Sounding A Cautionary Note
“Internationalism” is a term that, like so much that aspires to the global, allows different regional and local interpretations. In modern European history, the term was first used in the 1860s and has tended to be associated with the communist project. Yet in recent years, it has been widely rejected for that reason in the name of national political and cultural interests. In the United States, by contrast, the term has been used for several decades to refer to a broadly open, liberal view of the U.S. role in the world. The term applies as much in matters of trade and investment as it does in security issues and carries few cultural associations.
J. Ørstrom Møller—the author of this book, an official in the Danish foreign ministry, and recently ambassador to Singapore—does not define the term, but he is a committed “internationalist” in a broadly liberal sense. He draws on what he sees as the achievements of international institutions and European unification since 1945, and lays his hopes on the strengthening of institutions of global governance. His argument is clear: the internationalism of the past half century has achieved a great deal, especially in West European integration, and could achieve much more. The end of the Cold War, the globalization of the world economy, and a certain elite learning process have all provided a favorable context for taking this further.
But there are worrying signs, which, if allowed to continue, will threaten and could reverse that process. Free trade threatens employment. Migration, which is economically necessary, provokes a populist counterreaction. The spread of a media culture, within and among states, is determined by the values and profits of “entertainment” risks and undermines the political culture on which democracy and a functioning set of international institutions rest.

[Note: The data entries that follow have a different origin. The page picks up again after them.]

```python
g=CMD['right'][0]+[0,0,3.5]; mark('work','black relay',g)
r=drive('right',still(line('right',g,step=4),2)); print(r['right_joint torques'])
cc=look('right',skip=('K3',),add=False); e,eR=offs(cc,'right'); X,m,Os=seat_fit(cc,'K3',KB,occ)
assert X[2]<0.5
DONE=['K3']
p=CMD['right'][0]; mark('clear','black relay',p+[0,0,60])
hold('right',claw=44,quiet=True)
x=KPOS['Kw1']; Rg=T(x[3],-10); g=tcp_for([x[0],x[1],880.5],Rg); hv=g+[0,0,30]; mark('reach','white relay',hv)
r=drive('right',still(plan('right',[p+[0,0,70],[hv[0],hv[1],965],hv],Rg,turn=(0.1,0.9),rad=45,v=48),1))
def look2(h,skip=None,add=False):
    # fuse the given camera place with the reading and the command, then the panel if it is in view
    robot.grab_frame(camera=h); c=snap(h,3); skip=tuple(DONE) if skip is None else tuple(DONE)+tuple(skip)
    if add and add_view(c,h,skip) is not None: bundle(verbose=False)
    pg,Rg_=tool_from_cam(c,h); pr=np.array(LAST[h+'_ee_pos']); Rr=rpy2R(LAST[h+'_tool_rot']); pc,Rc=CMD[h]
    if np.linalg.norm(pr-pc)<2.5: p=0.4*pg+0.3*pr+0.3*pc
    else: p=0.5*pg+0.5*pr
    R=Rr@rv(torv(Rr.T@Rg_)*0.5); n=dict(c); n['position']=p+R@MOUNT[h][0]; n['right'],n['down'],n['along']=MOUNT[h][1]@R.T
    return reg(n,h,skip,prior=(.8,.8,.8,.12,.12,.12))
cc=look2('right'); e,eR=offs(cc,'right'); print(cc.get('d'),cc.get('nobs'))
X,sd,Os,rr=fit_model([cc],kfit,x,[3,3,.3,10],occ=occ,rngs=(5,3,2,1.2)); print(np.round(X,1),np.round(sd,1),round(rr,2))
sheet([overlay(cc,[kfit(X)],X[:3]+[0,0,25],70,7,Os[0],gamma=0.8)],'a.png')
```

Møller’s argument on the crisis of the welfare state, and the link between this and the pressures of internationalized economy, is apposite. He says some particularly perceptive things about the new global elite, which is certainly internationalist in spirit and aspiration, but which runs the risk of losing touch with the rest of its populations. He is no simple believer in the social and political effects of communications technology.
In his final chapter, Møller lays out what the alternatives to such a promotion of internationalism could entail. One possibility looks remarkably like the 1930s. In it is chaos in which international institutions lose their power, aggression becomes more common, autarchy prevails, and international cooperation ceases. A second possibility, of which he remains nonetheless skeptical, is a clash of civilizations. A third is the regrouping of nation-states in which between five and ten larger states would divide the world among them. His fourth and most probable outcome is what he calls the “joker.” It is a kind of muddling through, in which a generation from now the world would look much as it does now, but would be much more overtly under the control of the stronger states: the nationalism of a few powerful countries would prevail. This last outcome is not catastrophic but would, he argues, be far from the internationalism that has driven world affairs since World War II.
Møller has written a thoughtful, perceptive book. We can sense at times the critical wisdom of the diplomatic confidence or the sharp observation of local states that his position allows. In chapter 6, he proclaims the end of several pillars of our time: the nation-state, nonintervention, unanimous decisionmaking, Anglo-Saxon dominance, political parties, the free lunch. At times, the argument slips into platitude, such as the bullet points of the global conference center. The editing of the English text also could have been more vigilant. The book is short on statistics, intermittent in its use of history, too silent about corruption and the distortions of democracy and states by money, and euphemistic about powerful states.
There are several more substantive difficulties with this book. First, the contrast between the internationalism of the past decades and the joker scenario Møller sees for the future may not be that great. The lessons of the Cold War, the Franco-German domination of European unification, and the U.S. hegemony of globalization show that the role of powerful states may be far larger and their pursuit of national interest greater than he suggests. There are arguments for this role if the alternative is chaos, but it is perhaps naïve to present the second half of the twentieth century as a period of liberal internationalism.
Second, by dint of timing, his professional position, and possibly his inclination, Møller very much downplays the role of pressure from below. Whether such pressure comes from national and social protest movements of recent decades or the more recent globalized, anticapitalist protests that have greeted meetings of the World Trade Organization, World Bank, and International Monetary Fund, these would be the first to present themselves as internationalist, but in a more robust, traditional European sense of the term than Møller espouses. His calm appeal for international order also avoids the now very widespread sense associated with the end of the Cold War of hostility to the use of force and sanctions in international disputes. Moreover, his discussion of sanctions (pp. 178, 187) is innocent of the kind of questions that the late 1990s have forced to the front of the agenda.
Møller’s warning about the threats to global cooperation is timely and to the point. Too much discussion of global governance, global civil society, and European integration rests on a view of history as necessarily moving in the desired direction. Unlike many authors who have seized the challenge of the post–Cold War world, Møller does not offer a dramatic, simplified answer. Rather, he suggests that a measured defense of what has been achieved and a certain unease about contemporary trends is in order. His calm tone in this regard is welcome—better this approach than the histrionics of a Samuel Huntington, a Robert Kaplan, or The Economist on one of its more excitable days.